Department of Cardiology, The First Affiliated Hospital of Wenzhou Medical University, Nanbaixiang Hospital District, Ouhai District, Wenzhou City, 325000, Zhejiang Province, China.
BMC Cardiovasc Disord. 2024 Oct 9;24(1):544. doi: 10.1186/s12872-024-04216-z.
Hypertension is a common disease, often overlooked in its early stages due to mild symptoms. And persistent elevated blood pressure can lead to adverse outcomes such as coronary heart disease, stroke, and kidney disease. There are many risk factors that lead to hypertension, including various environmental chemicals that humans are exposed to, which are believed to be modifiable risk factors for hypertension.

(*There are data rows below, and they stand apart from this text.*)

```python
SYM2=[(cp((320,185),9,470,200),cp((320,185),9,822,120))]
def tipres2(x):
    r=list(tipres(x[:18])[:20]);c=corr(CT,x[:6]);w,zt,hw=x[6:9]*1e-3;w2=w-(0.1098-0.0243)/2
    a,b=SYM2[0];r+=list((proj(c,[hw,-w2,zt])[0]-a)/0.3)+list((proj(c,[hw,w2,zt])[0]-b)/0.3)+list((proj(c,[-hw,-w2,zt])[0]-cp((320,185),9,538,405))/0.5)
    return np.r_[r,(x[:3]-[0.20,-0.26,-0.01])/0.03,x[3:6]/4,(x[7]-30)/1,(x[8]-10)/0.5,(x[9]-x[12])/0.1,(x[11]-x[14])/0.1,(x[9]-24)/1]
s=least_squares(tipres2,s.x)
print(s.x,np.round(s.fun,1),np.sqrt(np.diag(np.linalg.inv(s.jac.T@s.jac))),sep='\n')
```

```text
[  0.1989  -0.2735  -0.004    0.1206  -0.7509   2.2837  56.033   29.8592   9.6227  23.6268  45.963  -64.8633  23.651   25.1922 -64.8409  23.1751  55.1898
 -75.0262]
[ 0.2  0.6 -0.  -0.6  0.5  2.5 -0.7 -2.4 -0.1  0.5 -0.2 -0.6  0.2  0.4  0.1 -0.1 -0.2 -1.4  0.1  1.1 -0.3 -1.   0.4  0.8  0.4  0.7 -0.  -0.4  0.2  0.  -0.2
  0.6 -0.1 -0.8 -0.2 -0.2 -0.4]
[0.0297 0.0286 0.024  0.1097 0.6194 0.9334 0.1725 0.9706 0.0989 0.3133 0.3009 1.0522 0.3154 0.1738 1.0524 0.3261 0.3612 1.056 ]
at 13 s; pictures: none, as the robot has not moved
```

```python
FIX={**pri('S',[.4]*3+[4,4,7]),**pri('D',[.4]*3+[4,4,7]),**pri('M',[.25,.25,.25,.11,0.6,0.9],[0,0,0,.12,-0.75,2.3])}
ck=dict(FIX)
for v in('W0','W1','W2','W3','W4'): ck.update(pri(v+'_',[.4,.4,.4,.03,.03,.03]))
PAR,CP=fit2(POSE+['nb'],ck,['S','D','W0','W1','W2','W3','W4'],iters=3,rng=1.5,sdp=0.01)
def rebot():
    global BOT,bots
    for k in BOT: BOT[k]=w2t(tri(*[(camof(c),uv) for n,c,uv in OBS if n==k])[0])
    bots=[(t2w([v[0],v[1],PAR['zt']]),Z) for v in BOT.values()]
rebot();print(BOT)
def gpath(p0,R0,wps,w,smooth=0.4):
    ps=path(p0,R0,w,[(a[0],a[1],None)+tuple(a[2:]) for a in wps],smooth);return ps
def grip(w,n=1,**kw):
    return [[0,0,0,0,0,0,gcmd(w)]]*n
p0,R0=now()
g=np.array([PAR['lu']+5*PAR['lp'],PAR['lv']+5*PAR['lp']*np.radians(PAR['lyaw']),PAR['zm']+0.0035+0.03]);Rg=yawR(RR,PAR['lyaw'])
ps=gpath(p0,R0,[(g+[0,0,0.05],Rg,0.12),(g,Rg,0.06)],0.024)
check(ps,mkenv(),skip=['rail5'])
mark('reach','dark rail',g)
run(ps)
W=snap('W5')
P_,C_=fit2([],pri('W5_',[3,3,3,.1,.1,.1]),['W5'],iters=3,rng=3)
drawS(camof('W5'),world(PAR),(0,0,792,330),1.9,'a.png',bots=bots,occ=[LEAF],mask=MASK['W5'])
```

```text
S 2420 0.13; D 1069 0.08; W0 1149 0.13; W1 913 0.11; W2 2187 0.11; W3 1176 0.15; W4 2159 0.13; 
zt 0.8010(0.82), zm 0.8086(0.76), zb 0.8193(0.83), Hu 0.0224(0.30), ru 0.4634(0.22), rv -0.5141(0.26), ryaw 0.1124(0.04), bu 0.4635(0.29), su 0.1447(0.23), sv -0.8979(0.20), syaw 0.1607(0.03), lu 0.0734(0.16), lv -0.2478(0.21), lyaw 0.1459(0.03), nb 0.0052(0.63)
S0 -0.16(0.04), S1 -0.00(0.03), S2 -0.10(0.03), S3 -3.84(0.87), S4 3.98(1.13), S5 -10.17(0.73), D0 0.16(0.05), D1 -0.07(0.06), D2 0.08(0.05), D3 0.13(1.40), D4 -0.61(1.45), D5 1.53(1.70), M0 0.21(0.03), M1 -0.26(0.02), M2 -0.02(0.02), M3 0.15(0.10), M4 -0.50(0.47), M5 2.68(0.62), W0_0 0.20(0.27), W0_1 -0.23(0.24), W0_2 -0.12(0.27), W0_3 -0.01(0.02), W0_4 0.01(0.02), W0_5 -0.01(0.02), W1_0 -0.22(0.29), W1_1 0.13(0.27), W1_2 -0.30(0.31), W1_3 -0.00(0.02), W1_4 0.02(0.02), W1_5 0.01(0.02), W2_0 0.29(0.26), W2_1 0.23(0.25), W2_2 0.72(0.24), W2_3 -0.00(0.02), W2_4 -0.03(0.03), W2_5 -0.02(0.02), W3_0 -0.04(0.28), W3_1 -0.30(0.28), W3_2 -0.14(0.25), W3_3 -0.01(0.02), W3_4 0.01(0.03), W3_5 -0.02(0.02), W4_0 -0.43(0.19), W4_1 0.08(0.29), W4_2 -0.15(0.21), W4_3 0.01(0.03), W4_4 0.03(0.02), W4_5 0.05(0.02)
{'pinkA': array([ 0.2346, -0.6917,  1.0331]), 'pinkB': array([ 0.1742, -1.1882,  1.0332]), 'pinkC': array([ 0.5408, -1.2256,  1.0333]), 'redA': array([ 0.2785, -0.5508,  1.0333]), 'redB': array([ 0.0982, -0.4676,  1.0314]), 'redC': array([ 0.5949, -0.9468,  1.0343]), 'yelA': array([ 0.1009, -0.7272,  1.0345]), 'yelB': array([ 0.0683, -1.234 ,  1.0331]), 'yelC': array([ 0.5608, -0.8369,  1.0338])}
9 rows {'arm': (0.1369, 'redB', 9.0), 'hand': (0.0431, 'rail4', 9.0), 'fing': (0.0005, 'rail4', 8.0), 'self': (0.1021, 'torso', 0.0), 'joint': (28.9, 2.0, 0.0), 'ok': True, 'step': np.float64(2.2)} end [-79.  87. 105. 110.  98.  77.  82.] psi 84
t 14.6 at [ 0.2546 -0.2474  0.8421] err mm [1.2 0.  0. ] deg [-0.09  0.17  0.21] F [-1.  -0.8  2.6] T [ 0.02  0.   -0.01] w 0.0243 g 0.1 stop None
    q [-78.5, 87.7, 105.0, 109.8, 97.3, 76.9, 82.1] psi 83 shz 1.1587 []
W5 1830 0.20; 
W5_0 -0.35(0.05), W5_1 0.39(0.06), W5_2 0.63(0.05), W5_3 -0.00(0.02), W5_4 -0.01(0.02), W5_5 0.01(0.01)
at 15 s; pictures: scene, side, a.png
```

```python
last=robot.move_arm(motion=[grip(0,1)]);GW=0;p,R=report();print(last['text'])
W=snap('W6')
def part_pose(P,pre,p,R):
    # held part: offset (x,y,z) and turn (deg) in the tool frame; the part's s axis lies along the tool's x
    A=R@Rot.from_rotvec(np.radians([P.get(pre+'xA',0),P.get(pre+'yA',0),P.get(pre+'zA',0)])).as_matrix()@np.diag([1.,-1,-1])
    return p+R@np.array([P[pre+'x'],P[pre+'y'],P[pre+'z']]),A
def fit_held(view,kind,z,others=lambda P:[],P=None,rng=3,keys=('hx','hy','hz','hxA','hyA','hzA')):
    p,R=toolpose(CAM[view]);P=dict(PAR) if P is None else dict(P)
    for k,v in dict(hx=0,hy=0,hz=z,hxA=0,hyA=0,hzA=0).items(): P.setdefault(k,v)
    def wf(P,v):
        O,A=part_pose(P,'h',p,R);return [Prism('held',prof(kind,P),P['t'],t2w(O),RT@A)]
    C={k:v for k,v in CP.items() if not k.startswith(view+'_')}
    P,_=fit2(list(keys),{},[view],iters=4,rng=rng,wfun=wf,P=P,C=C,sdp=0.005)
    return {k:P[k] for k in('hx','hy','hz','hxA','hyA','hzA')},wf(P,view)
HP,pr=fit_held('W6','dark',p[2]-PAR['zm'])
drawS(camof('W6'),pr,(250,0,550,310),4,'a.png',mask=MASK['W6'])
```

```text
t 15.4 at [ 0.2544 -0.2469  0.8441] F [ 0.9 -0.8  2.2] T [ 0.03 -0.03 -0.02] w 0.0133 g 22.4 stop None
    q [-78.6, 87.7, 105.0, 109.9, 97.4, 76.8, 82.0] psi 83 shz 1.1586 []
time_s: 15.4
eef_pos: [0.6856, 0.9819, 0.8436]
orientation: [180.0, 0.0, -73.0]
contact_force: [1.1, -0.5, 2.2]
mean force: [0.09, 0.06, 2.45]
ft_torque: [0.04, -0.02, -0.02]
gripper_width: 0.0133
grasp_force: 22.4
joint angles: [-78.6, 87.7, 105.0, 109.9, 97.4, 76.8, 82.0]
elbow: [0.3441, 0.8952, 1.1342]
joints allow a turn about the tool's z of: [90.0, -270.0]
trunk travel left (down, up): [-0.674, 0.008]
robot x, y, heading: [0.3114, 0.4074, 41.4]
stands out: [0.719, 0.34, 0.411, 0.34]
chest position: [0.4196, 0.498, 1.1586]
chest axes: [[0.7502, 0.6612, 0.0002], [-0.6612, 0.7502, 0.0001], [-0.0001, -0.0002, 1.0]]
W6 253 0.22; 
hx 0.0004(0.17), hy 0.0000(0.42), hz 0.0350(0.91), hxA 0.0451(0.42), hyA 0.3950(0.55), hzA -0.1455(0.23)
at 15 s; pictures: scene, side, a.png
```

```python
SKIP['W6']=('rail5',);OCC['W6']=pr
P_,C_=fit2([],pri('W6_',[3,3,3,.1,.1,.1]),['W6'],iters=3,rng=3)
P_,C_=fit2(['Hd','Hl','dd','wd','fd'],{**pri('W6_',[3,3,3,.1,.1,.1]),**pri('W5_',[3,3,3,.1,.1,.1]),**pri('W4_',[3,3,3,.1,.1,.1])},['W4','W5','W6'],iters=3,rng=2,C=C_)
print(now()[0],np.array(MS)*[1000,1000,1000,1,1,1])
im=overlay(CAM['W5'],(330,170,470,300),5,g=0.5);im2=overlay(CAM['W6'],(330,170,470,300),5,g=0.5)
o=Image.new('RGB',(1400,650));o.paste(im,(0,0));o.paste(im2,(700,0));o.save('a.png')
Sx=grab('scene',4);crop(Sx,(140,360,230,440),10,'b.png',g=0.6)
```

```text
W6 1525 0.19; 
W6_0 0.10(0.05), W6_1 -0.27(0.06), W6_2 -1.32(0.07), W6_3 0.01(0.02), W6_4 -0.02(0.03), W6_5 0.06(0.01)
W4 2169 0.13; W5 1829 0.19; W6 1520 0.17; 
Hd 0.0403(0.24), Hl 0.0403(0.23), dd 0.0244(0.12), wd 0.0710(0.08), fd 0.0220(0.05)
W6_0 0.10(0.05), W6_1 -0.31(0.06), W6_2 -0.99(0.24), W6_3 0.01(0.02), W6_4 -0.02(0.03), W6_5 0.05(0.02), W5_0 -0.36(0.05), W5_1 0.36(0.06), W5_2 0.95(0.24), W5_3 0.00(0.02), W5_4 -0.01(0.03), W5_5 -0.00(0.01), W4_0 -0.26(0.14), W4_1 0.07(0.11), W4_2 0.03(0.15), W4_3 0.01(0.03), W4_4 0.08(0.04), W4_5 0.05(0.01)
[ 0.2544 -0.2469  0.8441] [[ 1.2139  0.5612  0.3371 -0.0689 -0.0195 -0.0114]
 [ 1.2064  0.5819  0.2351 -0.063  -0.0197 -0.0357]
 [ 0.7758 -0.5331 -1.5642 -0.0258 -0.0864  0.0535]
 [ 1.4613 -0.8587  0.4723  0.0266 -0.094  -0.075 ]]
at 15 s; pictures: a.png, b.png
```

To investigate the role of environmental chemical exposures in predicting hypertension.
A total of 11,039 eligible participants were obtained from NHANES 2003-2016, and multiple imputation was used to process the missing data, resulting in 5 imputed datasets. 8 Machine learning algorithms were applied to the 5 imputed datasets to establish hypertension prediction models, and the average accuracy score, precision score, recall score, and F1 score were calculated. A generalized linear model was also built to predict the systolic and diastolic blood pressure levels.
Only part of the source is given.